Verbinski directed the very funny Mouse Hunt and the weak Pirates of the Caribbean series (the first one was OK and they went downhill from there). He and Logan have come up with a spoof of westerns here that has echoes of everything from High Noon to Chinatown, from the fairy tale "Jack the Giant Killer" to Sergio Leone.
Yet as knowing as the film is, it's never particularly witty. Even the slapstick, which starts out strong, descends into mere freneticism. Verbinski wants to be Chuck Jones and Clint Eastwood at the same time, but he is neither.
Johnny Depp voices the title character, initially a nameless pet chameleon suffering an identity crisis in his glassed-in terrarium. He puts on self-created theatricals in his glass box, surrounded by his "friends": a plastic palm tree, a wind-up toy fish and a dead bug.
Then his world is turned upside-down -- literally. His home happens to be in the back of a car traveling through the Mojave Desert -- and when his owner swerves to avoid an armadillo that is crossing the highway, the terrarium goes flying out the unsecured hatchback. The chameleon winds up in the desert, eventually wandering into a small town called Dirt.
By fluke and accident, he quickly becomes a town hero, naming himself Rango and defeating a hawk that preys on the rodents and reptiles that populate Dirt. He's named sheriff, only to discover that the town is on the brink of extinction for lack of water. Why the water has disappeared is a mystery, one that Rango spends the rest of the film trying to solve.
It's a story that features corruption, bullying and interspecies rivalry. What it doesn't feature much of is laughs. And ultimately that's the key to any animated film: Does it amuse? The Shrek films did; so did the Toy Story editions. Rango, however, is hit and miss, with long stretches between giggles.
Not that it doesn't look great. Every scale, every feather, every drop of water looks as if it's been photographed, rather than programmed into a computer. There is an inner light and an inner life to these characters that too few animated films know how to create.
On the other hand, there's a question of scale. Rango is a chameleon; in Dirt, he encounters Old West versions (in other words, they're dressed like characters out of a western) of horned toads, gila monsters, tortoises, jackrabbits, moles and other wildlife. And they're all the same relative size (with the exception of the villainous Rattlesnake Jake, who is huge). It's not something that's distracting, but it does make you wonder.

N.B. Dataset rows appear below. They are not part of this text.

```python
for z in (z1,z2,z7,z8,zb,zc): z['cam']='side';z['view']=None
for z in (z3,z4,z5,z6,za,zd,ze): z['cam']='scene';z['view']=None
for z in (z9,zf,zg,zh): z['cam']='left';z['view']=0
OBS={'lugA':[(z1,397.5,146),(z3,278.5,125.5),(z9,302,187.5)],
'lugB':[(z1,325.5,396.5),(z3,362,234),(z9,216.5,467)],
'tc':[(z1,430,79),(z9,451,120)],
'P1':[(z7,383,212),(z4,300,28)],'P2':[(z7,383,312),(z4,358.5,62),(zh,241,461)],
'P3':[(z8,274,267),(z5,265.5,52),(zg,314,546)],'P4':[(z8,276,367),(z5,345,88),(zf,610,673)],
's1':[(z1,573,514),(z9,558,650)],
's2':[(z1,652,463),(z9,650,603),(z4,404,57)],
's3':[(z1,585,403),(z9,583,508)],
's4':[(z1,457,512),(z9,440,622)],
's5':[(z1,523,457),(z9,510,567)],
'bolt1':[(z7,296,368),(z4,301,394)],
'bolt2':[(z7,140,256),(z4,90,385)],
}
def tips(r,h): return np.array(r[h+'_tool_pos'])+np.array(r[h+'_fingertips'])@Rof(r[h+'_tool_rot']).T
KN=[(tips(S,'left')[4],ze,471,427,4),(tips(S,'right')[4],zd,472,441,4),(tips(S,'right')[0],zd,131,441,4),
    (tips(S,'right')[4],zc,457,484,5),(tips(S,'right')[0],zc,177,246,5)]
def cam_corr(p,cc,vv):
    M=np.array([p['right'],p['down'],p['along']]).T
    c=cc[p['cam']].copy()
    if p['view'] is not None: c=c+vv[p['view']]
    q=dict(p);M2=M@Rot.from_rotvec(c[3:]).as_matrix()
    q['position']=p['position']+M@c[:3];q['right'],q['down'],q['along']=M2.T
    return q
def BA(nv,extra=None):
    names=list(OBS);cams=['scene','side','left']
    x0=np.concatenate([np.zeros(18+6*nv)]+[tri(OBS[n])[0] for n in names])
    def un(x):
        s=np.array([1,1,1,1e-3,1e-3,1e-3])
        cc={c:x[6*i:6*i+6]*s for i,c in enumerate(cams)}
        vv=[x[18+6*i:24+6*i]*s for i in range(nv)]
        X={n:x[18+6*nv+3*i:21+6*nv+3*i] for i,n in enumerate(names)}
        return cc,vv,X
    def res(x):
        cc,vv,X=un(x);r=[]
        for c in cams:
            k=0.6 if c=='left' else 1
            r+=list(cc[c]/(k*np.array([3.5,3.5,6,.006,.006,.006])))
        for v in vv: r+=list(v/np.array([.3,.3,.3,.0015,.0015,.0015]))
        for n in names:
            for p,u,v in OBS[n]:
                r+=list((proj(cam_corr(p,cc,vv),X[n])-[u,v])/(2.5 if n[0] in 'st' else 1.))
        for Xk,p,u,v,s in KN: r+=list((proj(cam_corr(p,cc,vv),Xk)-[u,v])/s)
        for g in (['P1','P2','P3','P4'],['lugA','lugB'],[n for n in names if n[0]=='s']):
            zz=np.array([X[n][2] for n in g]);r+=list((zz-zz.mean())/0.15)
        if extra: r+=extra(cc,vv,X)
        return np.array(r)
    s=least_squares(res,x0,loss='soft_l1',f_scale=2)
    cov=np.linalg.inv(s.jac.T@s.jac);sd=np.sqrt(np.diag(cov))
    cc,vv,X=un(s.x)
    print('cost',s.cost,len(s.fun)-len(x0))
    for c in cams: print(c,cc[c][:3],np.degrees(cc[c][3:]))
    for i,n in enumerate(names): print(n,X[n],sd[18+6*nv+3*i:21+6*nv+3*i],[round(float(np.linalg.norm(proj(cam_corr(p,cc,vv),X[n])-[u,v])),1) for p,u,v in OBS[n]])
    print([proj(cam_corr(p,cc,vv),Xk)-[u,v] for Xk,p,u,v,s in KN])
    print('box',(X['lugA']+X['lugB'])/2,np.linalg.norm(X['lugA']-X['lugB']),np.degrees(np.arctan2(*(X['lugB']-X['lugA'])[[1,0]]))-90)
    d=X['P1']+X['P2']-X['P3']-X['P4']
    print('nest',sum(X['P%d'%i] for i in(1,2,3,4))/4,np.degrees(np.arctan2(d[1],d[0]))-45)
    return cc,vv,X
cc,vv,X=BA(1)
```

What it doesn't do is make you laugh, because Rango just isn't very funny. To paraphrase the immortal David St. Hubbins, it's such a fine line between funny, and clever. And this film can't seem to figure out where that is.
Depp certainly tries; you can feel him working his ass off to bring this material to life, using a voice that owes a significant debt to Jim Henson's Kermit the Frog. And he's surrounded by exceptional voice talent, including Bill Nighy, Alfred Molina, Isla Fisher, Ned Beatty (doing a great John Huston impression) and the always undersung Stephen Root.
Perhaps your kids will be more amused than the ones at the screening I attended, but I doubt it. Rango is incredibly artful -- but its grasp of the art of comedy is unfortunately slight.